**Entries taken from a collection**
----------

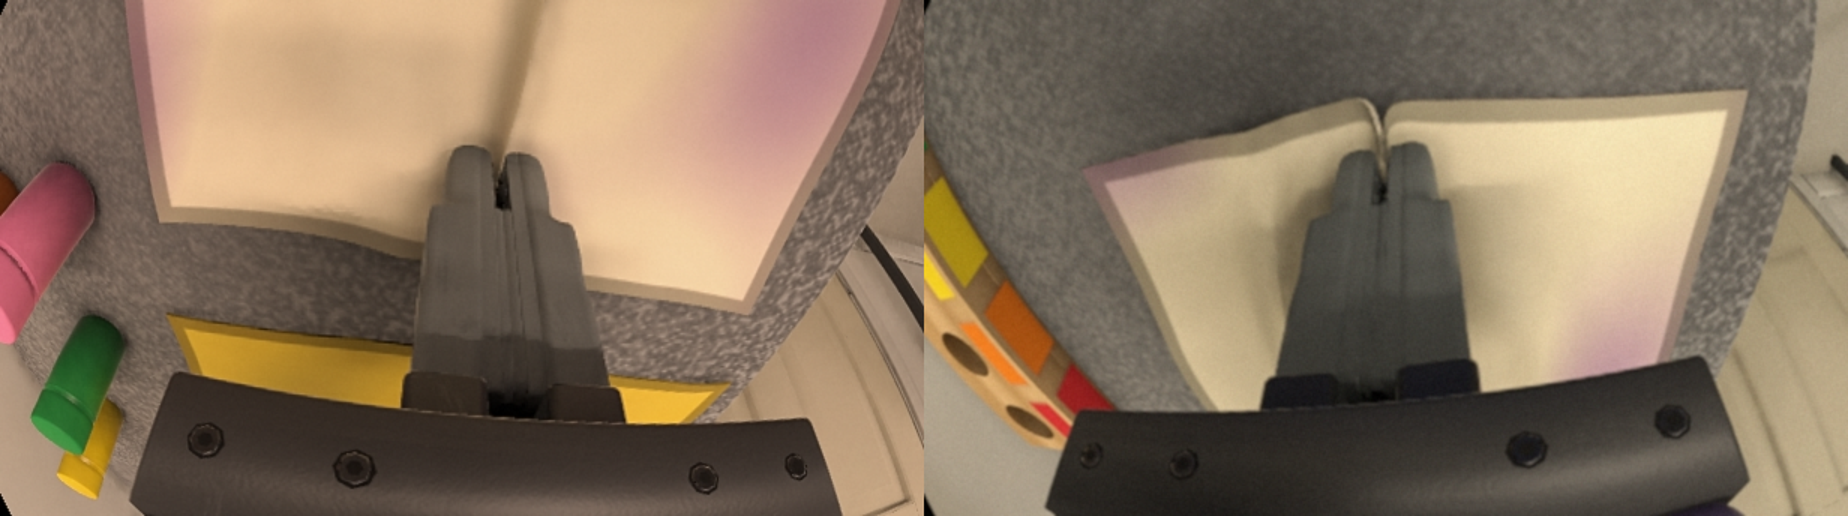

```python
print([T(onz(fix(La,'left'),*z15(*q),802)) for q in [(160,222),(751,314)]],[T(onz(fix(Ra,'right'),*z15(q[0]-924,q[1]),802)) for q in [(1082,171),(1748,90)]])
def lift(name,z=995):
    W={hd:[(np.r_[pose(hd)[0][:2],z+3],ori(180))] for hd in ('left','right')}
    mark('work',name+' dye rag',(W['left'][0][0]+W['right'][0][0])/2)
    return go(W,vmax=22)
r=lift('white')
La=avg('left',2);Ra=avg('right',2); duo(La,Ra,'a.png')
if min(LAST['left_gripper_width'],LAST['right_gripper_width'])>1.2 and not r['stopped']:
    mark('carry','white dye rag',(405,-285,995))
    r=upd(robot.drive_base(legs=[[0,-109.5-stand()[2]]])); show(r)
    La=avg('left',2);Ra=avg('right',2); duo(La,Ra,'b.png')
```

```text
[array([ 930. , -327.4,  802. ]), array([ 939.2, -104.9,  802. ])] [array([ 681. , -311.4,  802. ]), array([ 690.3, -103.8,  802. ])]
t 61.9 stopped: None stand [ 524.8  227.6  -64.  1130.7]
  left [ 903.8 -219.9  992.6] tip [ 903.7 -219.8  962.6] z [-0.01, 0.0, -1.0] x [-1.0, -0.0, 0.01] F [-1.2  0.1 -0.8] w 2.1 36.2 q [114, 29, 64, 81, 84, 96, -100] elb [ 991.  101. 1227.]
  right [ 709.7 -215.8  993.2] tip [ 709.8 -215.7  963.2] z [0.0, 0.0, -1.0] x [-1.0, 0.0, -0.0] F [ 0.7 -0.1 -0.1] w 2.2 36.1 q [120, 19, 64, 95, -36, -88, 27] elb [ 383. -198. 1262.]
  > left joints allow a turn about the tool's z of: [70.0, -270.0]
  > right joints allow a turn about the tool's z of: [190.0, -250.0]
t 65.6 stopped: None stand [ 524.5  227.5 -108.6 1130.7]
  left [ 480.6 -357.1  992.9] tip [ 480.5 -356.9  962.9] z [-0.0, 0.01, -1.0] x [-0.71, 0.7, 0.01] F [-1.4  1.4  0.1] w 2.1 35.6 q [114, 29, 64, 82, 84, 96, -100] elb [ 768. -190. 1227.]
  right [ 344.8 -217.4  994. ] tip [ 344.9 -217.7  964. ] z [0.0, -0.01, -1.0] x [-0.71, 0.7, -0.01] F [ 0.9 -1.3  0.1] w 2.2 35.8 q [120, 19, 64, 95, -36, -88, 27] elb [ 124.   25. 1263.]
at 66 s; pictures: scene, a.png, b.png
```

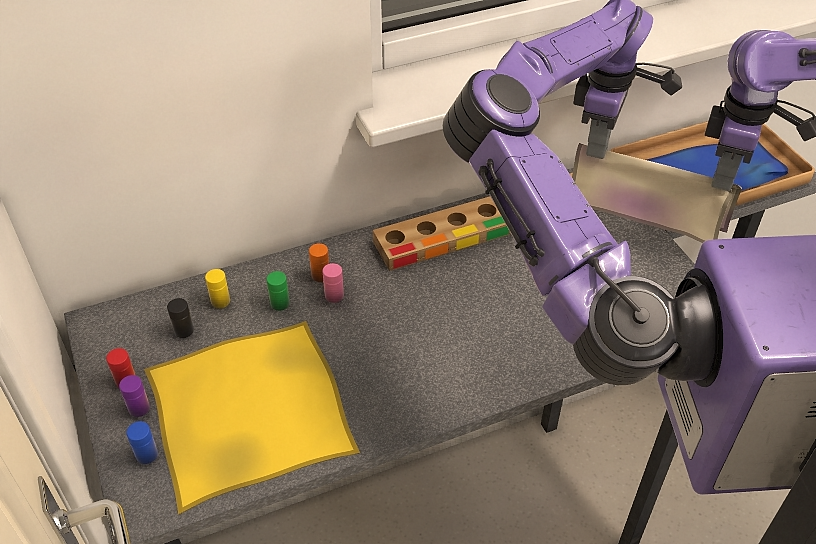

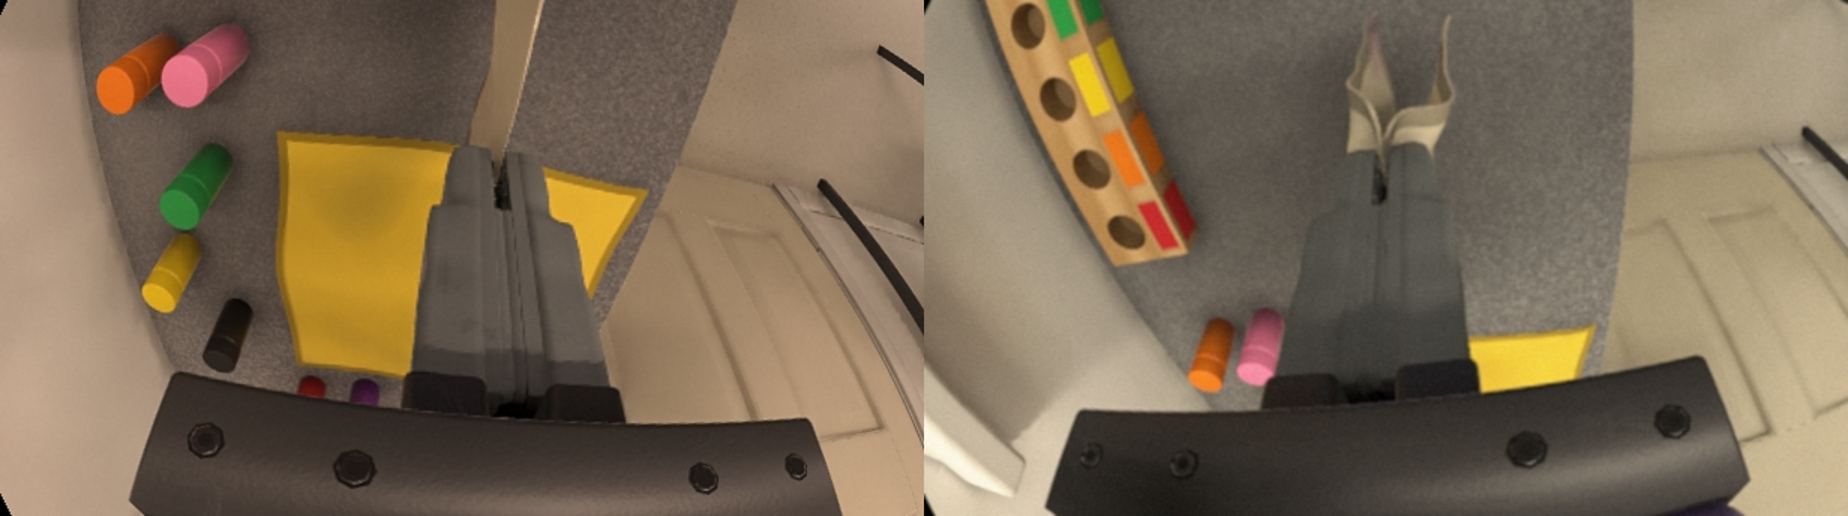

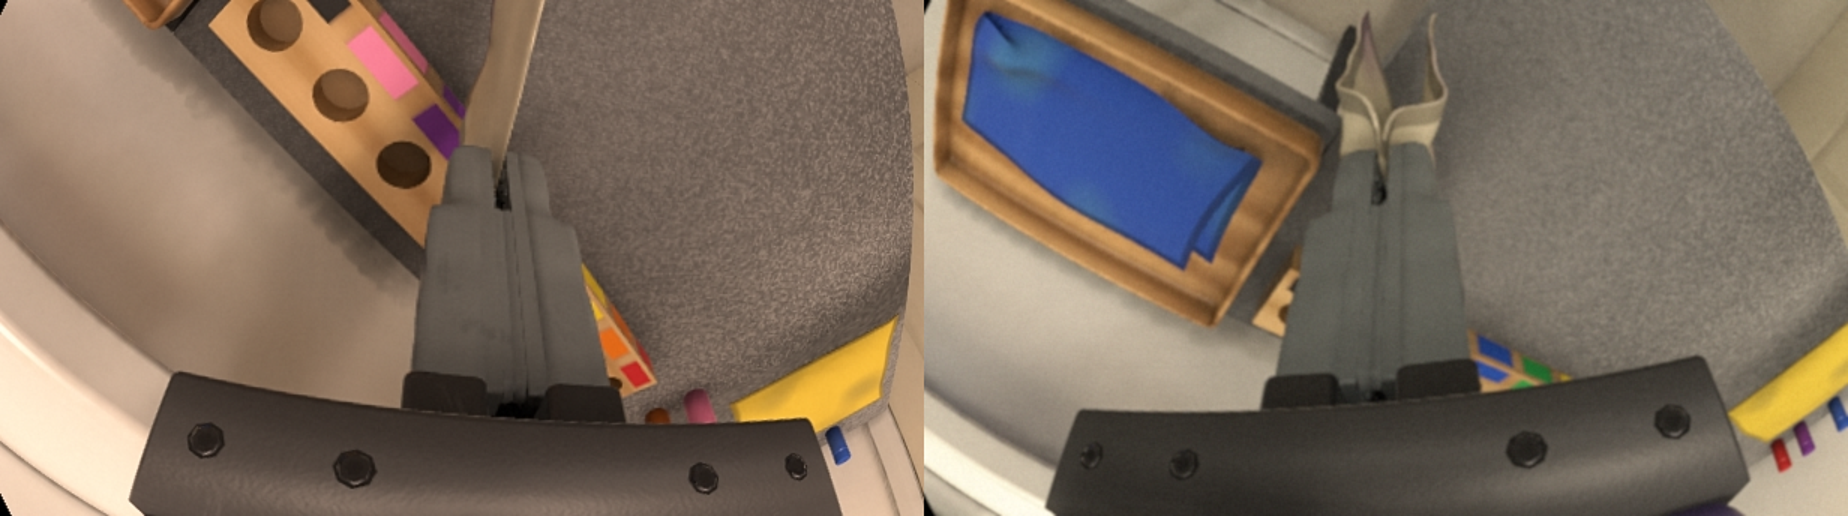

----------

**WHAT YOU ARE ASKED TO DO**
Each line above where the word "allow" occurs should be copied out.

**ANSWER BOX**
  > left joints allow a turn about the tool's z of: [70.0, -270.0]
  > right joints allow a turn about the tool's z of: [190.0, -250.0]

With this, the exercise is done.